Cloud Efficiency Engineers are Multi-Disciplined Rockstars
In our 2 previous posts we’ve defined the cloud and discussed some important considerations for keeping your cloud budget intact. In this post we’re going to talk about a critical member of your cloud team – the Cloud Efficiency Engineer.
The Problem: Efficiency and optimization are hard – even harder in the cloud.
In a moment of brutal honesty any engineer worth their salt will tell you that performance tuning is more art than science. Engineering and designing systems for optimal performance on hardware was difficult before the cloud. The cloud exacerbates this considerably as the number of options and configurations is exponentially greater. In addition, each of these options comes with a subtle (but crucial) additional variable – cost!
This problem is especially true in the Big Data realm. Many tools and applications long ago moved beyond the typical boundaries of CPU and RAM, and into the realm disk I/O or network constraints. Here, the cloud makes things really interesting by attaching a consumption-based price tag to network throughput and IOPS. As if that weren’t enough, new abstraction layers, services, and pricing are introduced on an on-going basis. Let’s examine the following almost-real-life example.
The Challenge: Optimizing big data for efficiency in the cloud
We leverage ApacheⓇ Spark™ for a number of functions when running data through our pipeline both before and after executing entity resolution. On hardware based architectures we typically have a fixed number of dedicated nodes and we can monitor typical bottlenecks and tune the dials to get the best performance. The number of machines and their existing configurations are fixed.
To measure and improve performance we baseline the job, run it, make some changes, run it again, lather-rinse-repeat. For better or worse, we have a limited set of dials (variables) to adjust between runs. Additionally, each of these incremental experimentation runs doesn’t cost us anything extra from a hardware standpoint.
We recently transitioned this particular data processing engine to AWS atop Elastic MapReduce. Immediately upon moving a workload to AWS one is confronted with a dizzying array of options for implementation. Which size instances to use? Local storage, or EBS? IOPS provisioned or Magnetic drives? How much network throughput? Are the costs for the larger instances worth it for the extra network throughput? Fewer larger machines, or more smaller machines? Rewrite the job to leverage spot pricing, or maintain fixed cluster sizes? (sidenote: spot pricing is AWESOME, use it).

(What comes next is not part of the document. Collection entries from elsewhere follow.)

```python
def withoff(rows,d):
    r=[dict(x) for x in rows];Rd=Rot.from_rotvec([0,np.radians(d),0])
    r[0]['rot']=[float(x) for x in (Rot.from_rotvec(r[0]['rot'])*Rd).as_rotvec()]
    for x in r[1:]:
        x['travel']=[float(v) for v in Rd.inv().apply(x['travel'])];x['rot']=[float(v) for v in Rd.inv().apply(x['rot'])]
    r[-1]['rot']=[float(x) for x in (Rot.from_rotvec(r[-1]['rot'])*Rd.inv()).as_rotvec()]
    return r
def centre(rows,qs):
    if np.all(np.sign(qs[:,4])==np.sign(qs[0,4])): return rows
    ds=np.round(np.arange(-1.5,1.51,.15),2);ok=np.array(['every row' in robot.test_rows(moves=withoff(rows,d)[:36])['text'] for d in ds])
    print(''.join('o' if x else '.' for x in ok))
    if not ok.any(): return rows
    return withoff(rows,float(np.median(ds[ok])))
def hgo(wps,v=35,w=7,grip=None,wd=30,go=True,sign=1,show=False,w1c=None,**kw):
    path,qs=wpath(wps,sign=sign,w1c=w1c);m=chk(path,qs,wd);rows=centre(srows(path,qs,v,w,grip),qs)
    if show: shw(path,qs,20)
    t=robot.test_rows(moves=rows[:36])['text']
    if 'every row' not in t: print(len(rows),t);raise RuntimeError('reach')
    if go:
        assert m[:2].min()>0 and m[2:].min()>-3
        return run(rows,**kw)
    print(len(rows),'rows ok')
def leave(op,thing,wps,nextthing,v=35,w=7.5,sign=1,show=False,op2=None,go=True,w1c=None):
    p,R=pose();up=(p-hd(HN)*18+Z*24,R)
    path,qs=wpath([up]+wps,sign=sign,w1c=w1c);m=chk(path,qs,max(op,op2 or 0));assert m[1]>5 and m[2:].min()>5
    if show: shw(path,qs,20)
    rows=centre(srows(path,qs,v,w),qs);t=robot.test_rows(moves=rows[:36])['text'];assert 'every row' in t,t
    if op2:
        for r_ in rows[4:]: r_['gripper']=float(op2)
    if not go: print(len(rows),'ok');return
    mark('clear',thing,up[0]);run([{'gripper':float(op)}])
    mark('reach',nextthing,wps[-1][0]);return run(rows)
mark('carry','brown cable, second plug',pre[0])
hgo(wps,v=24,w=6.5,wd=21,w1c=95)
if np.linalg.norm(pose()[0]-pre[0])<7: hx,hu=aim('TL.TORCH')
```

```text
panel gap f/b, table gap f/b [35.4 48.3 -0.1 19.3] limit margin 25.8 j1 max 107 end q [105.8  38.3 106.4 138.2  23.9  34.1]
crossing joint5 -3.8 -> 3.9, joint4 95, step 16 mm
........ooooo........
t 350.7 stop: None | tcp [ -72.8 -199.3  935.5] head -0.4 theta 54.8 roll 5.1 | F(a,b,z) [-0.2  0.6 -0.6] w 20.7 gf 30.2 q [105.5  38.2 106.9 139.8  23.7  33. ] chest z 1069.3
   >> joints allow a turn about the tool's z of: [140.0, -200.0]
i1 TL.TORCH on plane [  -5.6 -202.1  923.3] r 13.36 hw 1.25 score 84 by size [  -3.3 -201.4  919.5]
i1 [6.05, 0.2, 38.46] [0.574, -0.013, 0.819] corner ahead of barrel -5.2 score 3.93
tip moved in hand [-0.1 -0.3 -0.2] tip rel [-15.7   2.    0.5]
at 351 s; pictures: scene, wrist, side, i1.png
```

For this relatively benign and simple test case, we are immediately confronted with 56 different test scenarios we would need to run. This was after limiting our variables to only 7 instance types (of the 39 or so available at this writing), 4 cluster sizes (4,8,12,16), and 2 data storage options (local/ephemeral vs. EBS). This test scenario begins to get untenable once you start considering things like IOPS provisioning, magnetic drives vs. SSD, evaluations of network throughput, and putting dollar signs in front of everything.

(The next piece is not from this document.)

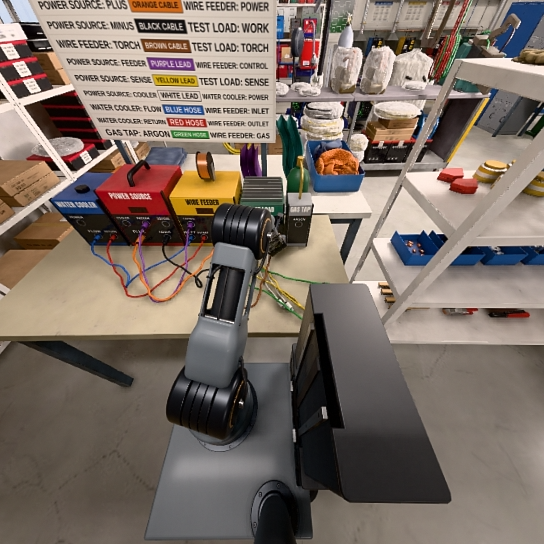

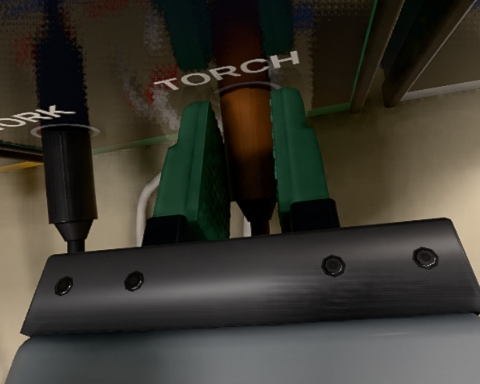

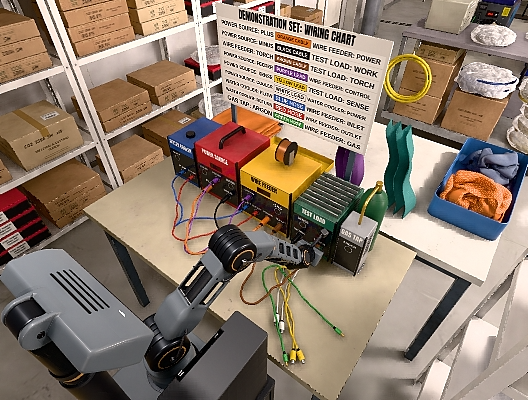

It’s truly dizzying and a problem only a select few people truly enjoy spending their time solving. Fewer still are qualified to do so. The position requires an unusual mix of software development (understanding the inner workings and limitations of the application), systems engineering (understanding the inner workings and limitations of the environment) and financial modeling (how do you get the most bang for your buck).
The Solution: Cloud Efficiency Engineer
I call this new job role the “Cloud Efficiency Engineer”. It’s sort of a hybrid system engineer, cloud architect, performance tester, finance geek – “Cloud Unicorn” for short. The job description is pretty simple: work across teams to devise robust models of system performance and cost and help them to execute massive jobs efficiently.
If you’re a recent or up-and-coming college grad with a background in computer science or computer
engineering, consider differentiating yourself as a “Cloud Efficiency Engineer” now. Working to create some of these models on your own would go a long way toward landing a job and securing a pretty good salary. If you’re good enough, it wouldn’t be a stretch to convince an employer that you pay for yourself in cost savings!
The same goes for those who have been in the systems engineering game for awhile. A wealth of systems tuning know-how coupled with cloud expertise will go along way toward your job prospects over the coming decade. And if you’re already a few steps ahead of me and are doing this work, by all means send me your resume!